A Mother Would Know (29)



“Tonight?”

“Why not? The ideas are flowing. What better time?” He leaned against my car, his face so close to mine I could feel the warmth of his breath.

He wasn’t wrong. We’d been stuck on this song for a while, but I also knew that wasn’t why he was inviting me over. The truth was written in his eyes—the way they drank me in greedily. It was there in his body language, the way he angled his shoulder into me, allowing his arm to fall so his fingertips grazed my side.

I swallowed hard and nodded. “Okay. Sounds good.”

“That’s my girl.” Pushing off my car, he winked, swaggered off.

When I got in my car, I thought about calling Darren and telling him I might be a little late, but decided against it. He was probably already in bed, and if he wasn’t, I didn’t feel like getting the third degree. At least, those were the reasons I gave myself. But I knew it was because hearing Darren’s voice might have stopped me.

And I didn’t want to stop.

I kept up the professional pretense for the first few minutes at his house, sitting on the piano bench and rifling through his notebook. But then he slid onto the bench next to me, so close our thighs touched. Lowering one hand, he let his palm fall to my bare leg. Goose bumps rose on my skin.

“I always love when you wear this skirt.”

“I know,” I said. “That’s why I wore it.” Darren hated it. Said it was too short. That men could probably look up it while I was singing. But Mac always complimented me on it.

“Really? You wore it for me?” There was a teasing lilt to his voice, and I could tell he wasn’t sure if I was messing with him or not.

I turned to him, my face serious. “Yes, Mac, I really did.”

His hand slid higher up my thigh. I leaned into him, an invitation.

That was all it took. His free hand lifted to catch the side of my face. When his mouth met mine, his kiss was greedy. Hungry.

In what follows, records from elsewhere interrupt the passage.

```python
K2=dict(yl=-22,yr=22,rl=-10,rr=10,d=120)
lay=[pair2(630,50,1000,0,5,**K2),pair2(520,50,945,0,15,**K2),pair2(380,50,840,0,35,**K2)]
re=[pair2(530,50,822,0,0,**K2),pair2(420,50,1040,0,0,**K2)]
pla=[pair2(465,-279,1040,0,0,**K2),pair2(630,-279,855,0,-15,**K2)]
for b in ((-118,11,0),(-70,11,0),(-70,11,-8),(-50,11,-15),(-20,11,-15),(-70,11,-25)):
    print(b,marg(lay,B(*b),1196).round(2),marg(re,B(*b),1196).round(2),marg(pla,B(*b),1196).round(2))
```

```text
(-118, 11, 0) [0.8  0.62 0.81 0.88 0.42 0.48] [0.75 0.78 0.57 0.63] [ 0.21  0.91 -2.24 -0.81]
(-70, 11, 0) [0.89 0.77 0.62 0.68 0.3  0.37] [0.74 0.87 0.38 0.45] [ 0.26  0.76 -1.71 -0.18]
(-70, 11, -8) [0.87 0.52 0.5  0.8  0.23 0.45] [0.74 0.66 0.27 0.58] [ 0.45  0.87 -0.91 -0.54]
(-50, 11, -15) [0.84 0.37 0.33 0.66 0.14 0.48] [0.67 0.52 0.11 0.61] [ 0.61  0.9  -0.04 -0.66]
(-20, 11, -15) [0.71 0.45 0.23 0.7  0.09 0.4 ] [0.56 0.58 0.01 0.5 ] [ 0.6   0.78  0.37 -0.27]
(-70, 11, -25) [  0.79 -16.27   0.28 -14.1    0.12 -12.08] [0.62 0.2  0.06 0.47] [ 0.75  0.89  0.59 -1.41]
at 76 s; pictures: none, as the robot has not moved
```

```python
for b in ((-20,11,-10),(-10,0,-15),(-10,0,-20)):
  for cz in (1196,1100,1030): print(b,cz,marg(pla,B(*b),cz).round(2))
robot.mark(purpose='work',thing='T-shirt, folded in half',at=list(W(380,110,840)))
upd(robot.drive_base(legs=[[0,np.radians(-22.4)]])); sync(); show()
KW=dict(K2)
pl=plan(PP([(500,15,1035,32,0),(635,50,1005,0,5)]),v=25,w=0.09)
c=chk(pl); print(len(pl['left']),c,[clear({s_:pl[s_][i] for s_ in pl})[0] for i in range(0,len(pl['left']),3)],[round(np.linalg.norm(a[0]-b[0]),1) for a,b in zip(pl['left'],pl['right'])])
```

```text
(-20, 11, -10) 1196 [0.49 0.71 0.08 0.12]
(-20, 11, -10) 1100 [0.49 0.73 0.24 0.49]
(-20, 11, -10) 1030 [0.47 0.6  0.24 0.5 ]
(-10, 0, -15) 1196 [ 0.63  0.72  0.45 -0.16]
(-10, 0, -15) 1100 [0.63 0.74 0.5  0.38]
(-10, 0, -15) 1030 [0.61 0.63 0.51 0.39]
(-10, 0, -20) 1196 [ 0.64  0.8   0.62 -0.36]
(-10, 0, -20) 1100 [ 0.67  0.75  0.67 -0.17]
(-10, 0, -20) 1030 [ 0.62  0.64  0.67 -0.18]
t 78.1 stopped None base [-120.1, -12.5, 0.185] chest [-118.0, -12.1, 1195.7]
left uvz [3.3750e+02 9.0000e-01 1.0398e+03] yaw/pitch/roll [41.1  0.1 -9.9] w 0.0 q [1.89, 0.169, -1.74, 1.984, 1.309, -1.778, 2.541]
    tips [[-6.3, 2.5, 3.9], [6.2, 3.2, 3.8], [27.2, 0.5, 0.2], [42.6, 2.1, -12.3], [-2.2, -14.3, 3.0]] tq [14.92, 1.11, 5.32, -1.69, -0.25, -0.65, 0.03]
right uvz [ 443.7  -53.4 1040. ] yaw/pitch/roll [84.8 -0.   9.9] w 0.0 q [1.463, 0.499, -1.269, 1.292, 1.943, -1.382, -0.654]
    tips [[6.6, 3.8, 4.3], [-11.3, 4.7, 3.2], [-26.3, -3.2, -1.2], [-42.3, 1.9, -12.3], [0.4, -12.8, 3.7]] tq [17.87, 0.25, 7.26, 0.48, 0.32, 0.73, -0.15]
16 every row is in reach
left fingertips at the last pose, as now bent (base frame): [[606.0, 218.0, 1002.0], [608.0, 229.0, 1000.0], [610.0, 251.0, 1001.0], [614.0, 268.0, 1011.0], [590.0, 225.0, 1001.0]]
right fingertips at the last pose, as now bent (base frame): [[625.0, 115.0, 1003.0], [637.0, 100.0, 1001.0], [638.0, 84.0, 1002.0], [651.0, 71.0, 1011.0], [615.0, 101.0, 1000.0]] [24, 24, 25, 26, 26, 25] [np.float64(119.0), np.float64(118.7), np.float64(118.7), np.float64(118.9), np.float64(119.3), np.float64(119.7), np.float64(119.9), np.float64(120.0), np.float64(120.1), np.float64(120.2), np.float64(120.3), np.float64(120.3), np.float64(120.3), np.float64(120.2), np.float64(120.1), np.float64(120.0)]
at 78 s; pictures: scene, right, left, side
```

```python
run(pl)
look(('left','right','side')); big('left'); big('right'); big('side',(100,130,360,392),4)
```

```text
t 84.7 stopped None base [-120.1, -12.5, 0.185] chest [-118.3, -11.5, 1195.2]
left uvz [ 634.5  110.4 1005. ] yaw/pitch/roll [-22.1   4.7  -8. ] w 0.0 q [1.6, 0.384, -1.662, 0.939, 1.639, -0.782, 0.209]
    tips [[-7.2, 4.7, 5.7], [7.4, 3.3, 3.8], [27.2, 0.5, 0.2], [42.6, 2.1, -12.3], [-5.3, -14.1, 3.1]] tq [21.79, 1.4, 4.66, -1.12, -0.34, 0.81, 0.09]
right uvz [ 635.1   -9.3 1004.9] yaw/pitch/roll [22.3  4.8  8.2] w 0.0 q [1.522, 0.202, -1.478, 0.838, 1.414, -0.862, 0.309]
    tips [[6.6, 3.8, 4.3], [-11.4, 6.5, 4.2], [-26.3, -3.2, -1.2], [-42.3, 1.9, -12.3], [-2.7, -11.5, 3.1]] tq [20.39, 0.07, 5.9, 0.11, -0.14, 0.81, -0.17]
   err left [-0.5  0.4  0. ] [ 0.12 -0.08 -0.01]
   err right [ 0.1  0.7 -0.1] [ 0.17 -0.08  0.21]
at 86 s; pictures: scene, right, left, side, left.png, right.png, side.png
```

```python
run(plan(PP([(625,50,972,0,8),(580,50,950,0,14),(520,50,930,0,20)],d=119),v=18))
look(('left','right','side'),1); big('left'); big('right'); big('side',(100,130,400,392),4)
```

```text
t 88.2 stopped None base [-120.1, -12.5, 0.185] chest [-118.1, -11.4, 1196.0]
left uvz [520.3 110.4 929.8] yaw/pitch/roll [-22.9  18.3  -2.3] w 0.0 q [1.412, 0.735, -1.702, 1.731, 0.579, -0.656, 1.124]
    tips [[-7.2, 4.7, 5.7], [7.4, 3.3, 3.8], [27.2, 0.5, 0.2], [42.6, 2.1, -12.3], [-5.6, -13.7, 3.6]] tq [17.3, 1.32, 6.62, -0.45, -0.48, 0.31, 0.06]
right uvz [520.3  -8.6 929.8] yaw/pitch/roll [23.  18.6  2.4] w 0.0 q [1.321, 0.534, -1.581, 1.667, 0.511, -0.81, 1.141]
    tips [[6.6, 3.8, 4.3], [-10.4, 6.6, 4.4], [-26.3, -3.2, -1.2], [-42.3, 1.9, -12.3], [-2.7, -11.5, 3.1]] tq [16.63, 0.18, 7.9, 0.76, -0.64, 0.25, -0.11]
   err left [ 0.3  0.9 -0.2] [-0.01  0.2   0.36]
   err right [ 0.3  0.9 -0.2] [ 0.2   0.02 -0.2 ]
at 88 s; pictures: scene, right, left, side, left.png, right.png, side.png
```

We didn’t make it to the bedroom. I straddled him right there on the piano bench. Later, we joked about how fitting it was that our first time was in the place we’d so often made magic together—just in a different way.

I could’ve stopped it at any time. Put on the brakes. Bailed.

But I never really wanted to.

“Okay, I’m sorry,” Suzanne says quietly, pulling me back to our conversation, to her suggestion that I talk to someone. “I shouldn’t have overstepped. I just wanted to call and make sure everything was all right.”

“It is,” I assure her, knowing it’s a lie but not wanting to burden Suzanne. I’ve been relying enough on Kendra—and now I have to lean on Hudson, too. No need to drag her down with my issues as well.

After hanging up, I take another sip of my water and glance around, trying to remember what I’d originally come up here to do. My gaze falls to my unmade bed. Absently, I walk toward it. Fingering the edge of my comforter, I know this isn’t what I’d been planning to do when Suzanne called. Still, I make my bed, hoping the simple act of doing something will trigger my memory.

It doesn’t.

As much as I hate to admit it, I know I’m getting worse.

I head downstairs, make myself a cup of tea and meander into the family room. In the corner, by the large bay window, sits my baby grand piano. In the early morning sunlight, the dust is more visible than usual. It’s been neglected lately. I can’t remember the last time I sat down and played.

It holds too many sad memories.

But after talking to Suzanne this morning, I feel like playing it. I set down my mug and move toward the piano. Pulling the cover up, I’m greeted by a row of ivory keys. As I rest my hands on the keys, my signature red lacquered nails sparkle—I still get a manicure every two weeks. Beneath them, my hands are weathered, covered in age spots and spidery blue veins.

I rack my brain for a song I know by memory. One of my favorites comes to mind. A song Mac and I wrote together over fifteen years ago called “Heart Sky.” I play through the first verse and chorus. The piano is out of tune, and my voice is rough, out of practice. But it doesn’t matter to me right now. Closing my eyes, I conjure up the image of playing this with the band. I can feel the beat under my feet, the energy from the audience. When I reach the bridge, I falter, pausing, my fingers hovering. As hard as I try, I can’t remember the chords. It’s like I’ve hit a wall.

Frustrated, I shove back, stand up and close the lid with a little too much force.

Then I think more about Hudson’s suggestion to see the doctor. If there’s even the slightest chance someone can help me, I have to take it. Right?

I click into my contacts, look up Dr. Steiner and dial.



* * *



The first thing I notice when I turn the corner onto Molly’s street is the news van. I tug on Bowie’s leash, thinking we should go back. But curiosity propels me forward. The reporter is one I’ve seen before, but I can’t remember her name. It was Darren who used to watch the news all the time, not me. Blonde. Pretty. Young. Today she sports a black-and-white pinstriped pantsuit, her hair twisted into an updo. She stands in front of Molly’s house, holding a mic in front of her face, a cameraman poised a few feet in front of her.

Neighbors gawk from their yards, or peek through their blinds. When I get close enough, I catch the tail end of the reporter’s words.